I worked 50/60 weeks in term time and prepped in the holidays. If you are moving classrooms and year groups then a minimum of two of the six weeks summer holiday are gone on sorting and preparation.

Teaching as a career is not something I would recommend to anyone now, it is just too much and that is why people are leaving after a few years teaching. You can earn the same money and still have a life in another job.

The pay doesn’t reflect the amount of hours needed just to keep your head above water.

Drivingselfmad · 27/06/2026 11:51

Yetone · 27/06/2026 11:44

That may be your interpretation but not mine and not theirs. They are my neighbours and I do talk to them. They said it was really good being able to start at 4 on the decorating.
I come from a family of teachers. Parents, sister etc. My parents always complained about doing extra work of which they did very little. Times have changed but many many jobs require extra work.

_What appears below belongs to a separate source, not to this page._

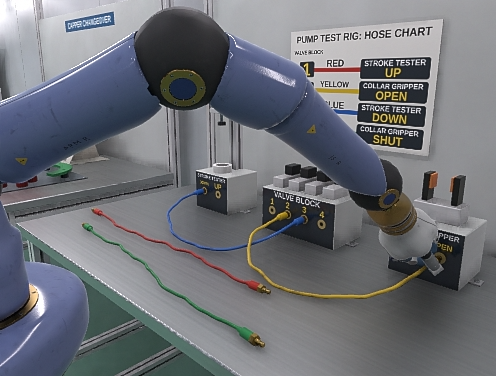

So @Yetone , do you honestly believe all the teachers who say they are struggling or collapsing under the workload, many of whom are leaving the profession as a result, are just wrong? Why would they say it? Why would they leave, if it wasn’t their lived experience? What, actually, is your point?

Passingthrough123 · 27/06/2026 11:51

Shinyandnew1 · 27/06/2026 11:43

These threads tend to always go the same way. A thread starts with an ‘innocent’ question about teachers’ pay or conditions with lots of reasonable replies and then when it’s pointed out that teachers work over the 1265/195, you get non-teachers saying something along the lines of, ‘well, everyone does, teachers just think they work harder than everyone else’ when nobody has said that.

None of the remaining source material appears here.